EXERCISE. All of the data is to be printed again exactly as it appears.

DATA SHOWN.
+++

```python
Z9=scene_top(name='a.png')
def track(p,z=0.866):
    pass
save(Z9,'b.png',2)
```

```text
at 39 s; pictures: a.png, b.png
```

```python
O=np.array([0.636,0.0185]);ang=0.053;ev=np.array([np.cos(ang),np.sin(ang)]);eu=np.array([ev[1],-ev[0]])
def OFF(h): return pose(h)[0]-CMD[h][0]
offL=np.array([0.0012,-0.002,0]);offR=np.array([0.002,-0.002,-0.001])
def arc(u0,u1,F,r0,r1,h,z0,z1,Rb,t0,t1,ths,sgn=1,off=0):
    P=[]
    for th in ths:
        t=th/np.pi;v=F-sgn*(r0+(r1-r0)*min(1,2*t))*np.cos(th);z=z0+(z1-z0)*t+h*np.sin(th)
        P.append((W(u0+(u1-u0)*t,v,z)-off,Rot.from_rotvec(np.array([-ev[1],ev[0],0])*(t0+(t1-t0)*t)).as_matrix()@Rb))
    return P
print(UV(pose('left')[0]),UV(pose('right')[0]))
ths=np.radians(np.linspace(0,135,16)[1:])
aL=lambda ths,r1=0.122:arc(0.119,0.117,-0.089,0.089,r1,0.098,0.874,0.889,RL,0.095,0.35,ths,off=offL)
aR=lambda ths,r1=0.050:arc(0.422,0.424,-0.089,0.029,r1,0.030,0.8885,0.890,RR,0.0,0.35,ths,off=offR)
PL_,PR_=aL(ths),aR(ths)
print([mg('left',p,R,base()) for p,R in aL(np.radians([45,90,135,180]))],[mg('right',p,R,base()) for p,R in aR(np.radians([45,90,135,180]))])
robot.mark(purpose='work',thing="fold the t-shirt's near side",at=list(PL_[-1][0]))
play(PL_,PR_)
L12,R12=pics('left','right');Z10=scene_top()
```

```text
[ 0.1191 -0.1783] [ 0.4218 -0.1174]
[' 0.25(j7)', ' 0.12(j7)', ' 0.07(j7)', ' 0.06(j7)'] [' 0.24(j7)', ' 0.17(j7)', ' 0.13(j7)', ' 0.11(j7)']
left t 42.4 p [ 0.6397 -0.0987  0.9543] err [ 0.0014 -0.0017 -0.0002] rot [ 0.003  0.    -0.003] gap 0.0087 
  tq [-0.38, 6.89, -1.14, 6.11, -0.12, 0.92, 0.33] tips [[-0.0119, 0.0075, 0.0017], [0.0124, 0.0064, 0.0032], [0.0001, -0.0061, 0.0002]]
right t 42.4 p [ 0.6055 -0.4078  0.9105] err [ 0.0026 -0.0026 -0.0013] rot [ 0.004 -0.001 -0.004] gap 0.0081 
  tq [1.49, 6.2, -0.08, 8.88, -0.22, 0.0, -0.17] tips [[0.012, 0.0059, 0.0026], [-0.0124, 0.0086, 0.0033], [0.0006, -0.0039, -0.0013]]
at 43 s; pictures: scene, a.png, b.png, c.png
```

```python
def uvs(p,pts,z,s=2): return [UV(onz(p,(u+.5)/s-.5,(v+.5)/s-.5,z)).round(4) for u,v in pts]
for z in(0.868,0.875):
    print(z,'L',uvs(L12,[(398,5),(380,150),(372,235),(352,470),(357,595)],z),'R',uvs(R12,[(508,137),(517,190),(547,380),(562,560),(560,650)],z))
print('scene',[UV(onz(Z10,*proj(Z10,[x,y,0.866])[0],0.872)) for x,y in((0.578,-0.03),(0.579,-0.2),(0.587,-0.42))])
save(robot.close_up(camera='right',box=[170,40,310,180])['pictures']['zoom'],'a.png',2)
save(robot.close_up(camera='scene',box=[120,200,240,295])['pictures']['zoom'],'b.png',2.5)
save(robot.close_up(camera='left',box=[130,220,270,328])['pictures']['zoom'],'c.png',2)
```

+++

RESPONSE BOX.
```python
Z9=scene_top(name='a.png')
def track(p,z=0.866):
    pass
save(Z9,'b.png',2)
```

```text
at 39 s; pictures: a.png, b.png
```

```python
O=np.array([0.636,0.0185]);ang=0.053;ev=np.array([np.cos(ang),np.sin(ang)]);eu=np.array([ev[1],-ev[0]])
def OFF(h): return pose(h)[0]-CMD[h][0]
offL=np.array([0.0012,-0.002,0]);offR=np.array([0.002,-0.002,-0.001])
def arc(u0,u1,F,r0,r1,h,z0,z1,Rb,t0,t1,ths,sgn=1,off=0):
    P=[]
    for th in ths:
        t=th/np.pi;v=F-sgn*(r0+(r1-r0)*min(1,2*t))*np.cos(th);z=z0+(z1-z0)*t+h*np.sin(th)
        P.append((W(u0+(u1-u0)*t,v,z)-off,Rot.from_rotvec(np.array([-ev[1],ev[0],0])*(t0+(t1-t0)*t)).as_matrix()@Rb))
    return P
print(UV(pose('left')[0]),UV(pose('right')[0]))
ths=np.radians(np.linspace(0,135,16)[1:])
aL=lambda ths,r1=0.122:arc(0.119,0.117,-0.089,0.089,r1,0.098,0.874,0.889,RL,0.095,0.35,ths,off=offL)
aR=lambda ths,r1=0.050:arc(0.422,0.424,-0.089,0.029,r1,0.030,0.8885,0.890,RR,0.0,0.35,ths,off=offR)
PL_,PR_=aL(ths),aR(ths)
print([mg('left',p,R,base()) for p,R in aL(np.radians([45,90,135,180]))],[mg('right',p,R,base()) for p,R in aR(np.radians([45,90,135,180]))])
robot.mark(purpose='work',thing="fold the t-shirt's near side",at=list(PL_[-1][0]))
play(PL_,PR_)
L12,R12=pics('left','right');Z10=scene_top()
```

```text
[ 0.1191 -0.1783] [ 0.4218 -0.1174]
[' 0.25(j7)', ' 0.12(j7)', ' 0.07(j7)', ' 0.06(j7)'] [' 0.24(j7)', ' 0.17(j7)', ' 0.13(j7)', ' 0.11(j7)']
left t 42.4 p [ 0.6397 -0.0987  0.9543] err [ 0.0014 -0.0017 -0.0002] rot [ 0.003  0.    -0.003] gap 0.0087 
  tq [-0.38, 6.89, -1.14, 6.11, -0.12, 0.92, 0.33] tips [[-0.0119, 0.0075, 0.0017], [0.0124, 0.0064, 0.0032], [0.0001, -0.0061, 0.0002]]
right t 42.4 p [ 0.6055 -0.4078  0.9105] err [ 0.0026 -0.0026 -0.0013] rot [ 0.004 -0.001 -0.004] gap 0.0081 
  tq [1.49, 6.2, -0.08, 8.88, -0.22, 0.0, -0.17] tips [[0.012, 0.0059, 0.0026], [-0.0124, 0.0086, 0.0033], [0.0006, -0.0039, -0.0013]]
at 43 s; pictures: scene, a.png, b.png, c.png
```

```python
def uvs(p,pts,z,s=2): return [UV(onz(p,(u+.5)/s-.5,(v+.5)/s-.5,z)).round(4) for u,v in pts]
for z in(0.868,0.875):
    print(z,'L',uvs(L12,[(398,5),(380,150),(372,235),(352,470),(357,595)],z),'R',uvs(R12,[(508,137),(517,190),(547,380),(562,560),(560,650)],z))
print('scene',[UV(onz(Z10,*proj(Z10,[x,y,0.866])[0],0.872)) for x,y in((0.578,-0.03),(0.579,-0.2),(0.587,-0.42))])
save(robot.close_up(camera='right',box=[170,40,310,180])['pictures']['zoom'],'a.png',2)
save(robot.close_up(camera='scene',box=[120,200,240,295])['pictures']['zoom'],'b.png',2.5)
save(robot.close_up(camera='left',box=[130,220,270,328])['pictures']['zoom'],'c.png',2)
```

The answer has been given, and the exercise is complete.